Let H be a graph consisting from parallel edges $e_1,\cdots ,e_6$ joining two vertices $u_1,u_2$. Clearly, H is the dual graph of planar graph C from Example 1 and $\Gamma \left(H\right)$ coincides with $\Delta \left(C\right)$. Let $T^{\prime }$ be the spanning forest of H such that $E\left(T^{\prime }\right)=\left\{e_6\right\}$. Consider an orientation of H such that $e_i$ has its initial end in $u_i$, $i=1,\cdots ,6$, and mappings ε, ${\epsilon }^{\prime }$ from $E\left(H\right)\setminus E\left(T^{\prime }\right)$ to ${\mathbb{Z}}_5$ that coincide with ι, ${\iota }^{\prime }$, respectively. By applying duality, we can conclude that ψ and ${\psi }^{\prime }$ from Example 1 can be considered as homomorphisms from $\Gamma \left(H\right)$ to ${\mathbb{Z}}_5$ such that $\psi \left(c_{T^{\prime },e}\right)=\epsilon \left(e\right)$ and ${\psi }^{\prime }\left(c_{T^{\prime },e}\right)={\epsilon }^{\prime }\left(e\right)$ for each $e\in E\left(H\right)\setminus E\left(T^{\prime }\right)$. Thus, by Example 1, ${\alpha }_{\Gamma \left(H\right),\psi }={\alpha }_{\Gamma \left(H\right),{\psi }^{\prime }}$, where by Theorem 1, ${\left({\mathbb{Z}}_5\right)}_{\psi }\left[\Gamma \left(H\right)\right]={\left({\mathbb{Z}}_5\right)}_{{\psi }^{\prime }}\left[\Gamma \left(H\right)\right]$.

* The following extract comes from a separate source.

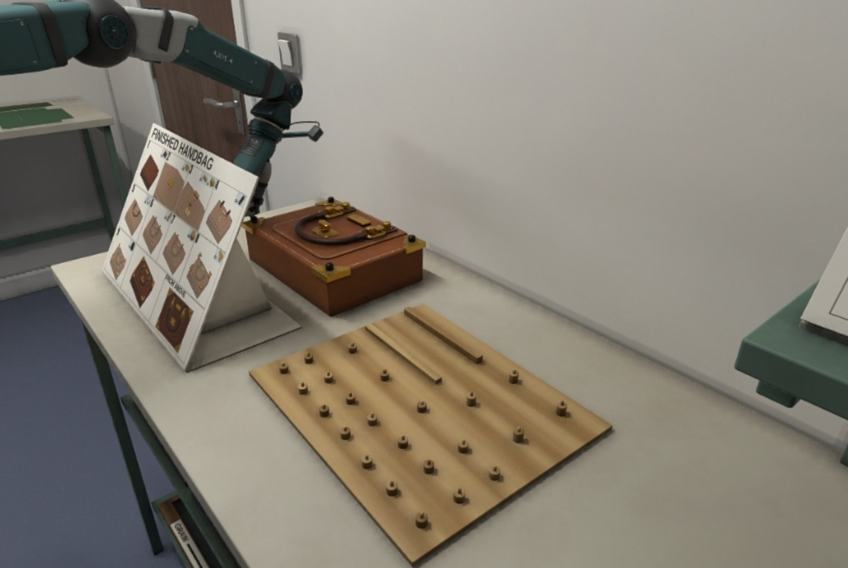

There are possibilities for future research regarding this topic. We can study relations of the assigning polynomials with the Möbius functions, as were studied for characteristic polynomials in [18]. It would be of some interest to study integral variants of $(N,\psi )$-chains and assigning polynomials in a similar way as presented in [3,4] for regular chain groups and characteristic polynomials. Another direction can be the study of dichromatic variants of the chain polynomials that are analogous to the Tutte polynomials (see cf. [10,17]).